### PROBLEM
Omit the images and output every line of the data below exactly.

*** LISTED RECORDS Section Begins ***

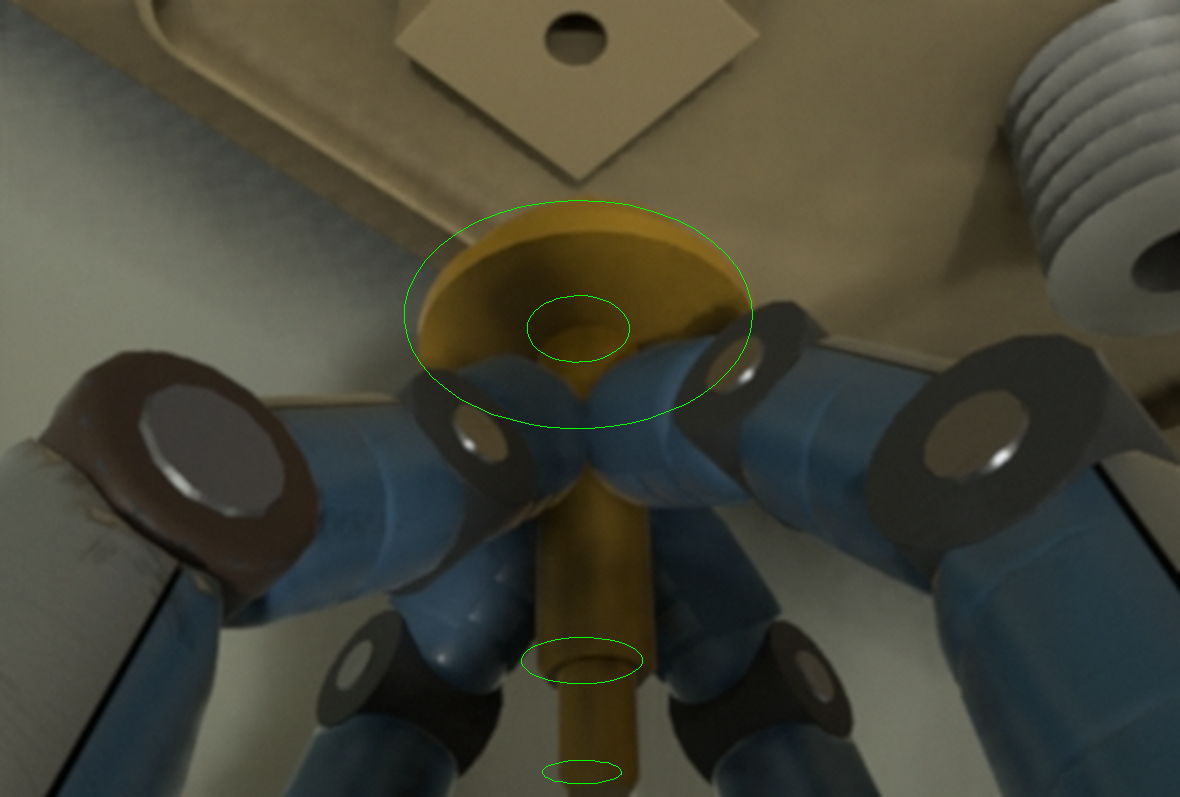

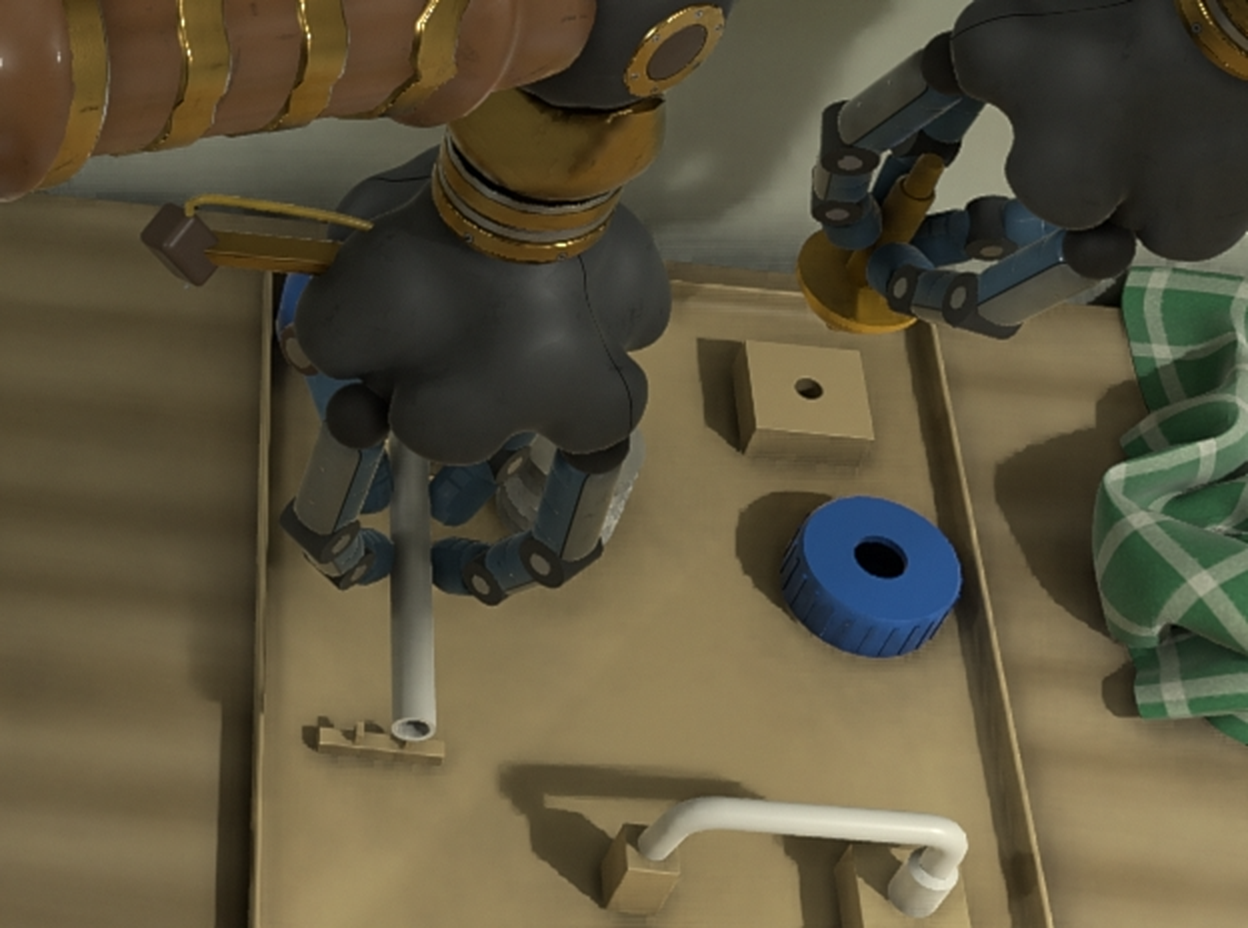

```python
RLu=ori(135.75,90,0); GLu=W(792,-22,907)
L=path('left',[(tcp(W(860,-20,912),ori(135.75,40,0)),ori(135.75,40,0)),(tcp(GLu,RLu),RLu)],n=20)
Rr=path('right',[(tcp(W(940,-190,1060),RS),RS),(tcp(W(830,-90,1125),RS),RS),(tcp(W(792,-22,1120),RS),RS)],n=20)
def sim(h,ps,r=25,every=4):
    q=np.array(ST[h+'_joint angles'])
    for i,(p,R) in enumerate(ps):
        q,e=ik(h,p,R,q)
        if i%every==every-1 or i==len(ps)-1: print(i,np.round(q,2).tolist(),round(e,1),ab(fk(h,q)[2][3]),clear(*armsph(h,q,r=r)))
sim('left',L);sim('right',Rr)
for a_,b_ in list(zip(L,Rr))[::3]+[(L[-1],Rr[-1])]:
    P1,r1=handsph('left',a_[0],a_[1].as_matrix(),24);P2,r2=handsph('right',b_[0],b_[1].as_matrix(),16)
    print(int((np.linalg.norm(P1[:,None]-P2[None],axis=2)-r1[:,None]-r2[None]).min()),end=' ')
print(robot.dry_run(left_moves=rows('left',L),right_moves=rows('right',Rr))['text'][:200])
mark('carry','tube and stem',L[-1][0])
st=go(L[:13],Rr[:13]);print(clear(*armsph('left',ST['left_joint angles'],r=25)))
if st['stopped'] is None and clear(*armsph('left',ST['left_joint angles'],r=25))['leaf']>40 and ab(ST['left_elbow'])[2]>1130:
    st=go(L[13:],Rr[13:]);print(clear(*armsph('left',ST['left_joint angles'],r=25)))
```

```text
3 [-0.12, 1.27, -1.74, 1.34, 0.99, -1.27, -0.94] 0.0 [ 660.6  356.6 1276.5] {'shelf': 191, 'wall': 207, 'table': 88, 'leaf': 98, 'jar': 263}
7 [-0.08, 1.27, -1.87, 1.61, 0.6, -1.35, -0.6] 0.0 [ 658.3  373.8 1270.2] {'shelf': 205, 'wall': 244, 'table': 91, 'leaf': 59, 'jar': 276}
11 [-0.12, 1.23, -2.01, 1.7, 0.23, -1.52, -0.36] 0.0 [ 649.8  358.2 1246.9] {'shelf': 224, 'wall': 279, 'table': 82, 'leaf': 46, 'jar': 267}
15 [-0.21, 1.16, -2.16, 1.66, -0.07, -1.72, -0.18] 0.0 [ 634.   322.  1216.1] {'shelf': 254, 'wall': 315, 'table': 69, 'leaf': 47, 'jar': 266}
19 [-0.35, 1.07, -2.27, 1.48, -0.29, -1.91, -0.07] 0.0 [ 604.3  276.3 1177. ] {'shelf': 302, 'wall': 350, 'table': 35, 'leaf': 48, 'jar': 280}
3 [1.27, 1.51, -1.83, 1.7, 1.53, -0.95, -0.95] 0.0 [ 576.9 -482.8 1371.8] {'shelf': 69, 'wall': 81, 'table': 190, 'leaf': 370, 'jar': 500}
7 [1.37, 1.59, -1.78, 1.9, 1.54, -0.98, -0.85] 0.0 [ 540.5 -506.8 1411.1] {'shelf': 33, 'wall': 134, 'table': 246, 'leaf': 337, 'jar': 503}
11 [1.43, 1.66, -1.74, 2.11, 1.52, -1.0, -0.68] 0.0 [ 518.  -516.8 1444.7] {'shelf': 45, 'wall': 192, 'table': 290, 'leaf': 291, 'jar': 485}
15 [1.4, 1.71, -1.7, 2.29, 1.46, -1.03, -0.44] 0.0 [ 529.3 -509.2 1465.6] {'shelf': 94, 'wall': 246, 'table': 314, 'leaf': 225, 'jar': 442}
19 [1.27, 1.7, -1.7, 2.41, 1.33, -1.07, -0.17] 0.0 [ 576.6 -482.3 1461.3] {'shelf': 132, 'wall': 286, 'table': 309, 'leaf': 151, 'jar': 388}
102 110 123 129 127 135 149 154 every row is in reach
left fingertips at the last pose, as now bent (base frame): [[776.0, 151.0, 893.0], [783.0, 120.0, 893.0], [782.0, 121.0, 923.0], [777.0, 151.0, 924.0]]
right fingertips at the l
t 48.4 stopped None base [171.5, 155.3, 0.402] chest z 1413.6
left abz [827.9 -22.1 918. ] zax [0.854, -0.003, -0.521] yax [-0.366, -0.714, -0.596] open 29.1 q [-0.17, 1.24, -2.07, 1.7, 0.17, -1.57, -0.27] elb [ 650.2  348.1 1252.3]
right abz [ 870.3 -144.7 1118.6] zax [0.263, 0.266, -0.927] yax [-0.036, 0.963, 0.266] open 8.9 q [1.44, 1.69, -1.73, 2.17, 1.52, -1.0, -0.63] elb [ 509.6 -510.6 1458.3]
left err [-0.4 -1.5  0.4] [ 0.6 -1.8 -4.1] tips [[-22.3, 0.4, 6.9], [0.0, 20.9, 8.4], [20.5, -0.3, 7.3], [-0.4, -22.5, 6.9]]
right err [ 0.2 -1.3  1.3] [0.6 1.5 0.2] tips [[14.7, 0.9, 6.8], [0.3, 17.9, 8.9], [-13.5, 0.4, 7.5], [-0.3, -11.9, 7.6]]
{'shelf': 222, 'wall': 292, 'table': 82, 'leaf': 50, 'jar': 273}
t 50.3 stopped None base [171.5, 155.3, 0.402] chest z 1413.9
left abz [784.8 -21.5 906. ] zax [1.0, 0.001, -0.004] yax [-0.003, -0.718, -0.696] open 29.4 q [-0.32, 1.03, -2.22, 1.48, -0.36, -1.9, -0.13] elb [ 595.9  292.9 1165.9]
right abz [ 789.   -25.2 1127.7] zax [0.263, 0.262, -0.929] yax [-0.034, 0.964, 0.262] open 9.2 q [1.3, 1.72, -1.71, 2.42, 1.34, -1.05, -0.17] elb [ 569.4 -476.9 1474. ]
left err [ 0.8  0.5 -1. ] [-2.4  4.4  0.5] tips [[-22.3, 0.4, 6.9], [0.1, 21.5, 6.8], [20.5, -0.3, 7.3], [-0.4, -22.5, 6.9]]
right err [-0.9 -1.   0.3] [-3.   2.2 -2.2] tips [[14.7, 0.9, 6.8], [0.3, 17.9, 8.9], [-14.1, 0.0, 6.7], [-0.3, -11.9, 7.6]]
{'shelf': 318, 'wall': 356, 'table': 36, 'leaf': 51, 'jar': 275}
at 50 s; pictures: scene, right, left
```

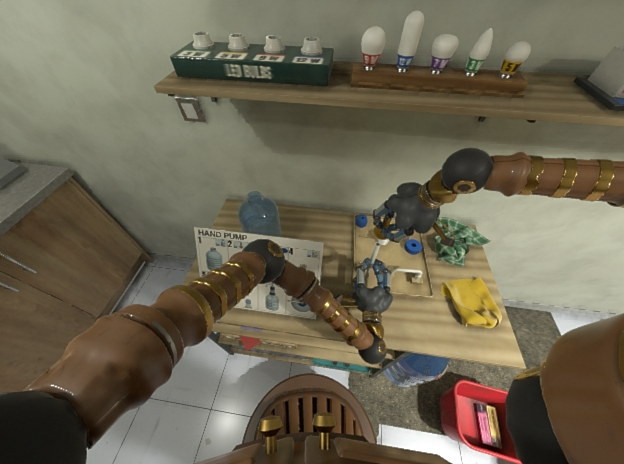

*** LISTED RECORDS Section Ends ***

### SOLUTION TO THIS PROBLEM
```python
RLu=ori(135.75,90,0); GLu=W(792,-22,907)
L=path('left',[(tcp(W(860,-20,912),ori(135.75,40,0)),ori(135.75,40,0)),(tcp(GLu,RLu),RLu)],n=20)
Rr=path('right',[(tcp(W(940,-190,1060),RS),RS),(tcp(W(830,-90,1125),RS),RS),(tcp(W(792,-22,1120),RS),RS)],n=20)
def sim(h,ps,r=25,every=4):
    q=np.array(ST[h+'_joint angles'])
    for i,(p,R) in enumerate(ps):
        q,e=ik(h,p,R,q)
        if i%every==every-1 or i==len(ps)-1: print(i,np.round(q,2).tolist(),round(e,1),ab(fk(h,q)[2][3]),clear(*armsph(h,q,r=r)))
sim('left',L);sim('right',Rr)
for a_,b_ in list(zip(L,Rr))[::3]+[(L[-1],Rr[-1])]:
    P1,r1=handsph('left',a_[0],a_[1].as_matrix(),24);P2,r2=handsph('right',b_[0],b_[1].as_matrix(),16)
    print(int((np.linalg.norm(P1[:,None]-P2[None],axis=2)-r1[:,None]-r2[None]).min()),end=' ')
print(robot.dry_run(left_moves=rows('left',L),right_moves=rows('right',Rr))['text'][:200])
mark('carry','tube and stem',L[-1][0])
st=go(L[:13],Rr[:13]);print(clear(*armsph('left',ST['left_joint angles'],r=25)))
if st['stopped'] is None and clear(*armsph('left',ST['left_joint angles'],r=25))['leaf']>40 and ab(ST['left_elbow'])[2]>1130:
    st=go(L[13:],Rr[13:]);print(clear(*armsph('left',ST['left_joint angles'],r=25)))
```

```text
3 [-0.12, 1.27, -1.74, 1.34, 0.99, -1.27, -0.94] 0.0 [ 660.6  356.6 1276.5] {'shelf': 191, 'wall': 207, 'table': 88, 'leaf': 98, 'jar': 263}
7 [-0.08, 1.27, -1.87, 1.61, 0.6, -1.35, -0.6] 0.0 [ 658.3  373.8 1270.2] {'shelf': 205, 'wall': 244, 'table': 91, 'leaf': 59, 'jar': 276}
11 [-0.12, 1.23, -2.01, 1.7, 0.23, -1.52, -0.36] 0.0 [ 649.8  358.2 1246.9] {'shelf': 224, 'wall': 279, 'table': 82, 'leaf': 46, 'jar': 267}
15 [-0.21, 1.16, -2.16, 1.66, -0.07, -1.72, -0.18] 0.0 [ 634.   322.  1216.1] {'shelf': 254, 'wall': 315, 'table': 69, 'leaf': 47, 'jar': 266}
19 [-0.35, 1.07, -2.27, 1.48, -0.29, -1.91, -0.07] 0.0 [ 604.3  276.3 1177. ] {'shelf': 302, 'wall': 350, 'table': 35, 'leaf': 48, 'jar': 280}
3 [1.27, 1.51, -1.83, 1.7, 1.53, -0.95, -0.95] 0.0 [ 576.9 -482.8 1371.8] {'shelf': 69, 'wall': 81, 'table': 190, 'leaf': 370, 'jar': 500}
7 [1.37, 1.59, -1.78, 1.9, 1.54, -0.98, -0.85] 0.0 [ 540.5 -506.8 1411.1] {'shelf': 33, 'wall': 134, 'table': 246, 'leaf': 337, 'jar': 503}
11 [1.43, 1.66, -1.74, 2.11, 1.52, -1.0, -0.68] 0.0 [ 518.  -516.8 1444.7] {'shelf': 45, 'wall': 192, 'table': 290, 'leaf': 291, 'jar': 485}
15 [1.4, 1.71, -1.7, 2.29, 1.46, -1.03, -0.44] 0.0 [ 529.3 -509.2 1465.6] {'shelf': 94, 'wall': 246, 'table': 314, 'leaf': 225, 'jar': 442}
19 [1.27, 1.7, -1.7, 2.41, 1.33, -1.07, -0.17] 0.0 [ 576.6 -482.3 1461.3] {'shelf': 132, 'wall': 286, 'table': 309, 'leaf': 151, 'jar': 388}
102 110 123 129 127 135 149 154 every row is in reach
left fingertips at the last pose, as now bent (base frame): [[776.0, 151.0, 893.0], [783.0, 120.0, 893.0], [782.0, 121.0, 923.0], [777.0, 151.0, 924.0]]
right fingertips at the l
t 48.4 stopped None base [171.5, 155.3, 0.402] chest z 1413.6
left abz [827.9 -22.1 918. ] zax [0.854, -0.003, -0.521] yax [-0.366, -0.714, -0.596] open 29.1 q [-0.17, 1.24, -2.07, 1.7, 0.17, -1.57, -0.27] elb [ 650.2  348.1 1252.3]
right abz [ 870.3 -144.7 1118.6] zax [0.263, 0.266, -0.927] yax [-0.036, 0.963, 0.266] open 8.9 q [1.44, 1.69, -1.73, 2.17, 1.52, -1.0, -0.63] elb [ 509.6 -510.6 1458.3]
left err [-0.4 -1.5  0.4] [ 0.6 -1.8 -4.1] tips [[-22.3, 0.4, 6.9], [0.0, 20.9, 8.4], [20.5, -0.3, 7.3], [-0.4, -22.5, 6.9]]
right err [ 0.2 -1.3  1.3] [0.6 1.5 0.2] tips [[14.7, 0.9, 6.8], [0.3, 17.9, 8.9], [-13.5, 0.4, 7.5], [-0.3, -11.9, 7.6]]
{'shelf': 222, 'wall': 292, 'table': 82, 'leaf': 50, 'jar': 273}
t 50.3 stopped None base [171.5, 155.3, 0.402] chest z 1413.9
left abz [784.8 -21.5 906. ] zax [1.0, 0.001, -0.004] yax [-0.003, -0.718, -0.696] open 29.4 q [-0.32, 1.03, -2.22, 1.48, -0.36, -1.9, -0.13] elb [ 595.9  292.9 1165.9]
right abz [ 789.   -25.2 1127.7] zax [0.263, 0.262, -0.929] yax [-0.034, 0.964, 0.262] open 9.2 q [1.3, 1.72, -1.71, 2.42, 1.34, -1.05, -0.17] elb [ 569.4 -476.9 1474. ]
left err [ 0.8  0.5 -1. ] [-2.4  4.4  0.5] tips [[-22.3, 0.4, 6.9], [0.1, 21.5, 6.8], [20.5, -0.3, 7.3], [-0.4, -22.5, 6.9]]
right err [-0.9 -1.   0.3] [-3.   2.2 -2.2] tips [[14.7, 0.9, 6.8], [0.3, 17.9, 8.9], [-14.1, 0.0, 6.7], [-0.3, -11.9, 7.6]]
{'shelf': 318, 'wall': 356, 'table': 36, 'leaf': 51, 'jar': 275}
at 50 s; pictures: scene, right, left
```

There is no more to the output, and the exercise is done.